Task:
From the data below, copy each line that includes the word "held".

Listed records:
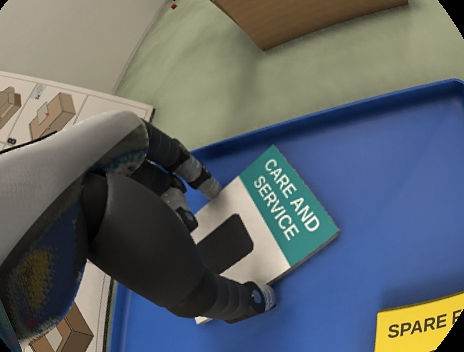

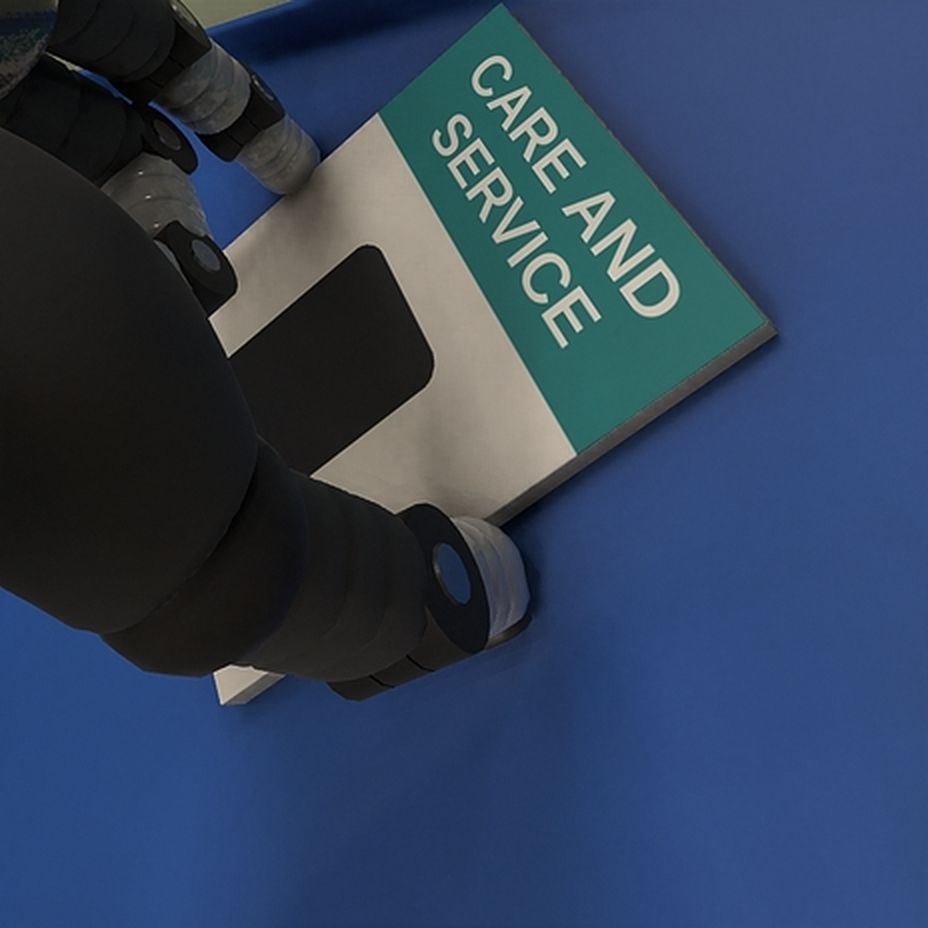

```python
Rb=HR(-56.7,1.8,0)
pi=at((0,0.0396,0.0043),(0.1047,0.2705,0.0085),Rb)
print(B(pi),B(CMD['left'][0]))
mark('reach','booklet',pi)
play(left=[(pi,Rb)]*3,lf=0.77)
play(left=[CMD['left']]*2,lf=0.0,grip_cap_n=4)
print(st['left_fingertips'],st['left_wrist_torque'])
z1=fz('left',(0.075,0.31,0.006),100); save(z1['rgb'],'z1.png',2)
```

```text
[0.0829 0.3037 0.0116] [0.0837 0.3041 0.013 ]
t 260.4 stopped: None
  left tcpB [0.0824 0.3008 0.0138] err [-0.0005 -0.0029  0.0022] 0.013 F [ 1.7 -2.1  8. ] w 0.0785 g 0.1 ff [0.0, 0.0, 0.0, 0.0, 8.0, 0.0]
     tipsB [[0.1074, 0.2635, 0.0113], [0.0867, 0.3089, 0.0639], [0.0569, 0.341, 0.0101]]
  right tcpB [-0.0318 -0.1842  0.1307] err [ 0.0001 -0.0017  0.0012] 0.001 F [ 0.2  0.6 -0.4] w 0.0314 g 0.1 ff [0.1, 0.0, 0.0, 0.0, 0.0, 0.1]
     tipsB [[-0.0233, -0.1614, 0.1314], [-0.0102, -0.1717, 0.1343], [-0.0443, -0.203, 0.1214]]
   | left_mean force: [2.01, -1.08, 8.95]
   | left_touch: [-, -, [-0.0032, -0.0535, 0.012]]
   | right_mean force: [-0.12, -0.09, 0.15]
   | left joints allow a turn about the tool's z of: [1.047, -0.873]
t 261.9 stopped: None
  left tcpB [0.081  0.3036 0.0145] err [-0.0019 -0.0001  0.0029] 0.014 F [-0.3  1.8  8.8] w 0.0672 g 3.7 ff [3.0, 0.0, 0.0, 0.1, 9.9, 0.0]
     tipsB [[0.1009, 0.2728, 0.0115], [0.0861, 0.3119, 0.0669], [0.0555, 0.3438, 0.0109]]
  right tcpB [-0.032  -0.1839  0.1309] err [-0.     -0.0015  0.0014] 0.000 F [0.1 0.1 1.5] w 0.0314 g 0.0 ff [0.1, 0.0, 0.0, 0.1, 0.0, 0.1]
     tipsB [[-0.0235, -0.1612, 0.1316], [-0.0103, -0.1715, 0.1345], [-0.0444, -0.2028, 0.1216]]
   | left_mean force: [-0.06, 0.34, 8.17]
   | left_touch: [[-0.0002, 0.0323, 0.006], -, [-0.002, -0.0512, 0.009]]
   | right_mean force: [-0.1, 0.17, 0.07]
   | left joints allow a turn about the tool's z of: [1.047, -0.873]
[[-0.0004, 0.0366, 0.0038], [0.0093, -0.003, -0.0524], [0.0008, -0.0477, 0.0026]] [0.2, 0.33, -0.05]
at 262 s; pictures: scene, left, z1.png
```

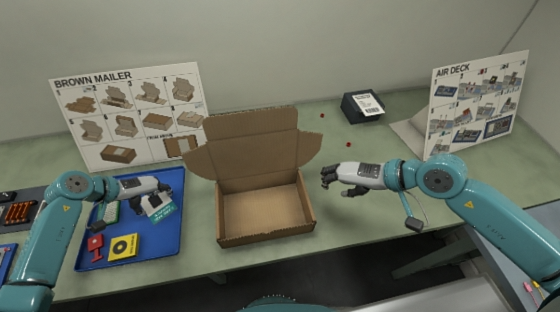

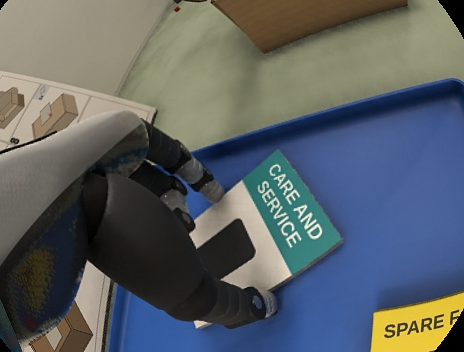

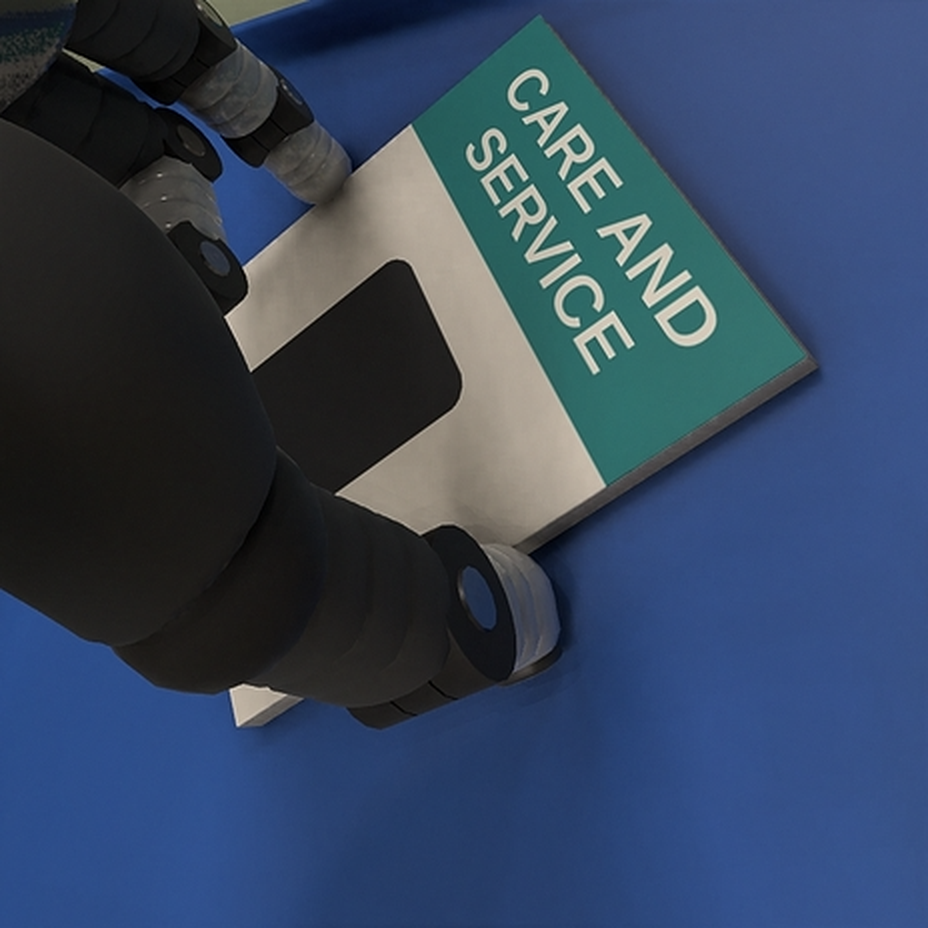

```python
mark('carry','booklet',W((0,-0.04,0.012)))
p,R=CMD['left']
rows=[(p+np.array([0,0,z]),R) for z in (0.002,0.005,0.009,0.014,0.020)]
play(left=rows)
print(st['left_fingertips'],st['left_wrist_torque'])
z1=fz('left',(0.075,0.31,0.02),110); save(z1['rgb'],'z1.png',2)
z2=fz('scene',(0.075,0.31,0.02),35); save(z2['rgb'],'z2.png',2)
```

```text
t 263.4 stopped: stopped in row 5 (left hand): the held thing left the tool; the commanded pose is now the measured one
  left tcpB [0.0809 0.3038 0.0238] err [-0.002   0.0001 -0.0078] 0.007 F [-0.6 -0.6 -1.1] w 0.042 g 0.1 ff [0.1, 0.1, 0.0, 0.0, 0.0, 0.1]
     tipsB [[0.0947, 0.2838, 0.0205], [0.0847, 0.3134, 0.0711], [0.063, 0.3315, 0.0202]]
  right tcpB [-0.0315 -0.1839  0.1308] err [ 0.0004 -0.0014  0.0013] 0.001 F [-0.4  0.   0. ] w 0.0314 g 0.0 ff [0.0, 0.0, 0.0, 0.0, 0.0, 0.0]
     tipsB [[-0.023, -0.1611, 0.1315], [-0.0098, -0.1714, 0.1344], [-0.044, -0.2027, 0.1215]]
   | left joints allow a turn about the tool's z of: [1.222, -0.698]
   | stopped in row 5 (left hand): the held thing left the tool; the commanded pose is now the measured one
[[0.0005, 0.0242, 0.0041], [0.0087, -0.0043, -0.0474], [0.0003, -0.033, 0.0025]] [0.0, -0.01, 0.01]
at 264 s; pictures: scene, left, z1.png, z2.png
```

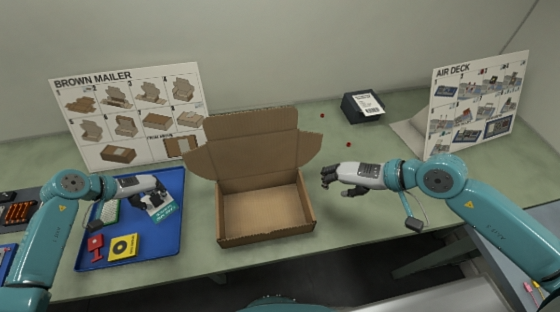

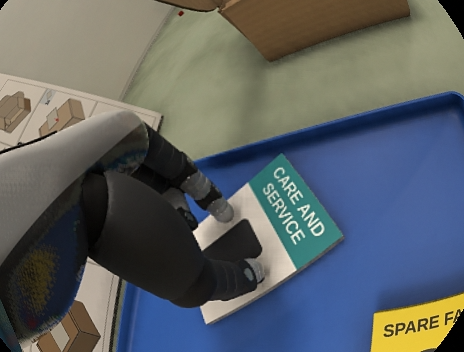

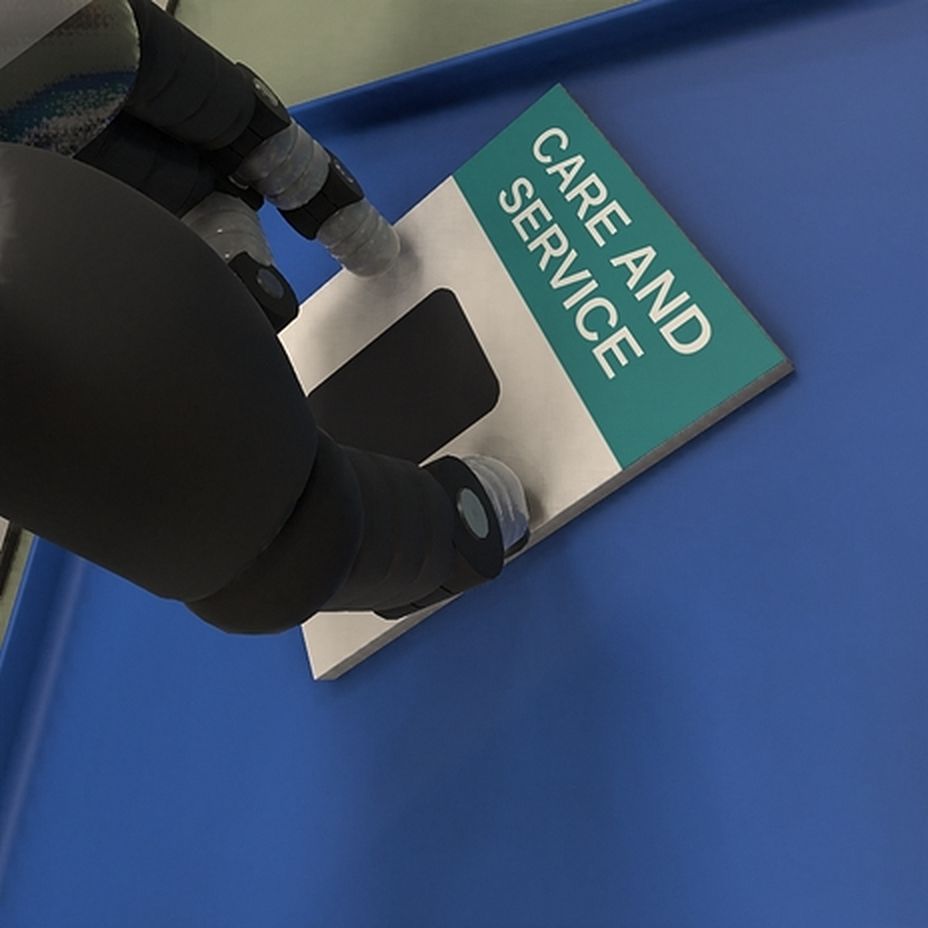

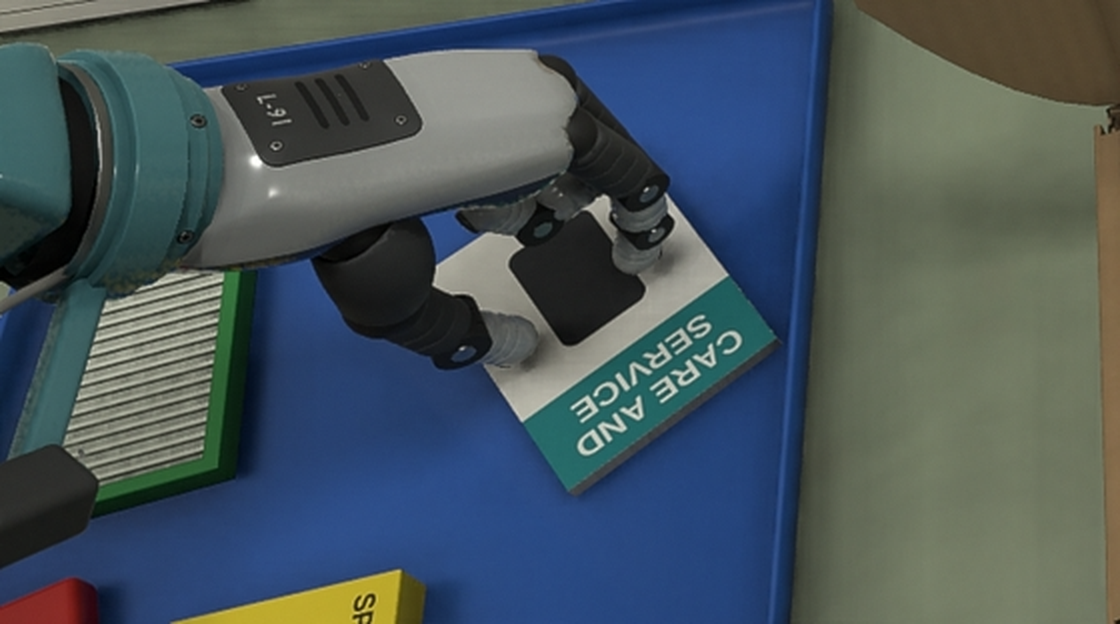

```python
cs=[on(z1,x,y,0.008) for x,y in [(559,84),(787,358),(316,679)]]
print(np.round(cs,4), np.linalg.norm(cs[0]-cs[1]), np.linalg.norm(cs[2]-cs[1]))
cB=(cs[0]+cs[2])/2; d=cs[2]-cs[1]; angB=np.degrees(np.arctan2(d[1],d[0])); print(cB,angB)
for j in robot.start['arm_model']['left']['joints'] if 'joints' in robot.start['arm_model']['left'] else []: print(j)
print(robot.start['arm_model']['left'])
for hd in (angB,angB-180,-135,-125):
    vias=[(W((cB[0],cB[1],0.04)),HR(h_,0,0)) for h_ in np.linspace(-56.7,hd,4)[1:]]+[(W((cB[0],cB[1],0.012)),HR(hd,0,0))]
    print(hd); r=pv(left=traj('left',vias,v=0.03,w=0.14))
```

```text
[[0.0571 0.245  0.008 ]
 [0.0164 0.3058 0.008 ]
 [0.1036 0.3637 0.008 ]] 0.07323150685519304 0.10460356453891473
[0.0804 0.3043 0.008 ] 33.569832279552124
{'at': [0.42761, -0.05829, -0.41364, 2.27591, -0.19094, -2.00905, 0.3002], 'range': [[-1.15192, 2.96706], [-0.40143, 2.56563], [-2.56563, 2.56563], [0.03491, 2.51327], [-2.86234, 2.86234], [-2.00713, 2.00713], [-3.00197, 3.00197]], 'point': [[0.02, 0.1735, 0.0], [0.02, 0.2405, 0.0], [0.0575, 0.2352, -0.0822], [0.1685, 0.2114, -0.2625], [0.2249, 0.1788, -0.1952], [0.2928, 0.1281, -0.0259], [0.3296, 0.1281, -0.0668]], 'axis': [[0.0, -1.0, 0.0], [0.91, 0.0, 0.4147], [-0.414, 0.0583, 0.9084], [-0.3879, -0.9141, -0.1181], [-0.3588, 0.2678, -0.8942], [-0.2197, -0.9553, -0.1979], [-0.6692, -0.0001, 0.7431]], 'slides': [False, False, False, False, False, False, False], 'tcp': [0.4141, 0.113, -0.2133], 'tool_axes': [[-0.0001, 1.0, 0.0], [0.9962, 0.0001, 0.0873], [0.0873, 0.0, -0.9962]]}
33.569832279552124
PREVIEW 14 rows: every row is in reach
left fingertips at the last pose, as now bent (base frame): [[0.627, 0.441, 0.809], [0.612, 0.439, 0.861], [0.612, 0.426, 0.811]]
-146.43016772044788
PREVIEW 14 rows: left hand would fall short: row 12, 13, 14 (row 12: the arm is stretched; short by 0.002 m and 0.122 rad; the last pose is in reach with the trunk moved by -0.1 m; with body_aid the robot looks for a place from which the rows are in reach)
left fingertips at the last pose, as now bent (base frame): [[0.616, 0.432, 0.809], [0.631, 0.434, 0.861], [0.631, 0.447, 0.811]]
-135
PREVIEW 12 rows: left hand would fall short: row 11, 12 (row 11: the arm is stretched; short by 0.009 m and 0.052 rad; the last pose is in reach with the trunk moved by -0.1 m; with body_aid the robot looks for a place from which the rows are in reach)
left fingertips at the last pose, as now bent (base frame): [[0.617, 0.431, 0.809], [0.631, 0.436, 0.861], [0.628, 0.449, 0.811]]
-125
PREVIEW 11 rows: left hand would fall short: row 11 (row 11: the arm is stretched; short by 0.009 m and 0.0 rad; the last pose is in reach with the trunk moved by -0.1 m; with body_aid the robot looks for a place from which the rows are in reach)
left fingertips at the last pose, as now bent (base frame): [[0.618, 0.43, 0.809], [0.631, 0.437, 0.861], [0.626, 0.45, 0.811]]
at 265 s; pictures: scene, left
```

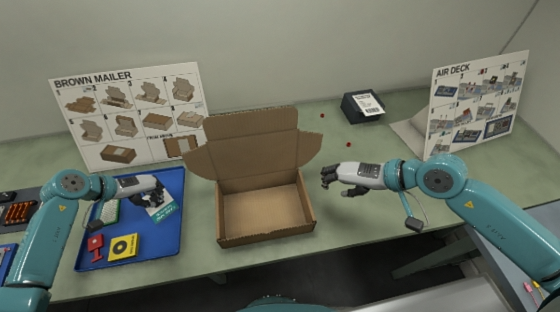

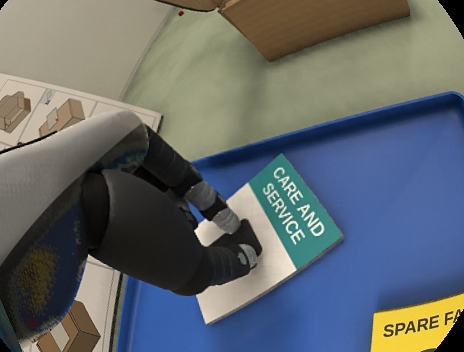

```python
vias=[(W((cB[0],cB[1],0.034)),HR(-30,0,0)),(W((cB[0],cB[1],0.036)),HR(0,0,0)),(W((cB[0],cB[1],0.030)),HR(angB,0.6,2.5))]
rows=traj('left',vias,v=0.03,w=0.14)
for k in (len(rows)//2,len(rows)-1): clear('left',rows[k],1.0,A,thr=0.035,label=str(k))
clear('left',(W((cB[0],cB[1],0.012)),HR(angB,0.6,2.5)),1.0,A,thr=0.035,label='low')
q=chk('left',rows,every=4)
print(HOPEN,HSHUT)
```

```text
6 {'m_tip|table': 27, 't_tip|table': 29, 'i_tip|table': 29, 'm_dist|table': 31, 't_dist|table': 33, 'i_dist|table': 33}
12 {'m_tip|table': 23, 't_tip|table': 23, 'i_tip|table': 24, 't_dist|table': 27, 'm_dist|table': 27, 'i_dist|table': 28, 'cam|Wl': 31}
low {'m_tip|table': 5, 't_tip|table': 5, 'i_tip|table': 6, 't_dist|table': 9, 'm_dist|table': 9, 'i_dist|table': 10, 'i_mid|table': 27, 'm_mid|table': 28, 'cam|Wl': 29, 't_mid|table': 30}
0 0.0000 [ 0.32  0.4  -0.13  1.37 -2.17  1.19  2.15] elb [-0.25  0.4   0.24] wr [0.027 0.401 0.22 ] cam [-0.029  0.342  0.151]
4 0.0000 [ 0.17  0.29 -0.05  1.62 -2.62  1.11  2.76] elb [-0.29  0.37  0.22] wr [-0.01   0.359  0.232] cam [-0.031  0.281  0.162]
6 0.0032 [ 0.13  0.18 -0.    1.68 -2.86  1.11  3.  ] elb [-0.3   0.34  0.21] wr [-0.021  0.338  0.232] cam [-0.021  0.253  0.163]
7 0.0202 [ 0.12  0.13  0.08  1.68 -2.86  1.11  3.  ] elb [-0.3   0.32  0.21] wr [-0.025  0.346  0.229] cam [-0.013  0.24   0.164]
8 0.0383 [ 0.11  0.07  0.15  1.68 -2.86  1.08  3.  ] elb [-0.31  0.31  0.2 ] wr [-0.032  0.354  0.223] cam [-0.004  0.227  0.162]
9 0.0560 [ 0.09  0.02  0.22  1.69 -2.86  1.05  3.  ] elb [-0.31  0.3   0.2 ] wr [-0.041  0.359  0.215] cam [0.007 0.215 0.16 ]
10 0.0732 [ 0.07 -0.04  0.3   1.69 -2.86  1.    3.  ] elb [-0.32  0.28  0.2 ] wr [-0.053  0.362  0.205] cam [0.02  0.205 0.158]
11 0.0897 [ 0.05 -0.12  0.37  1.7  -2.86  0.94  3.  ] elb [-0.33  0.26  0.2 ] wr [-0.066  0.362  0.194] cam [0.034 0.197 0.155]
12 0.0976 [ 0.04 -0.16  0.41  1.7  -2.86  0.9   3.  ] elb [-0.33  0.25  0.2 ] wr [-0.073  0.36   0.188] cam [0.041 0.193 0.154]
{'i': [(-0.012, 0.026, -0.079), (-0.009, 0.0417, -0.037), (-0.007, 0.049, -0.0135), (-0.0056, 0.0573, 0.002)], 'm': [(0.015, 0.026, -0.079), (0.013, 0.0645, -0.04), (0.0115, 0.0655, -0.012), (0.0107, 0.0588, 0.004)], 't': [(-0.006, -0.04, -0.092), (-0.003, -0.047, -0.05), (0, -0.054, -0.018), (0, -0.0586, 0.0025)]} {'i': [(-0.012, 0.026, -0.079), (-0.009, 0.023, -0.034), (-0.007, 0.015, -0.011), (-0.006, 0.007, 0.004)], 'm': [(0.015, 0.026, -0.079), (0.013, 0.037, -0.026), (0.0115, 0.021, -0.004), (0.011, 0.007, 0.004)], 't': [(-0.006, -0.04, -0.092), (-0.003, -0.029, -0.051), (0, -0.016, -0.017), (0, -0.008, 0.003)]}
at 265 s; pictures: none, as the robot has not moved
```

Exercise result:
t 263.4 stopped: stopped in row 5 (left hand): the held thing left the tool; the commanded pose is now the measured one
   | stopped in row 5 (left hand): the held thing left the tool; the commanded pose is now the measured one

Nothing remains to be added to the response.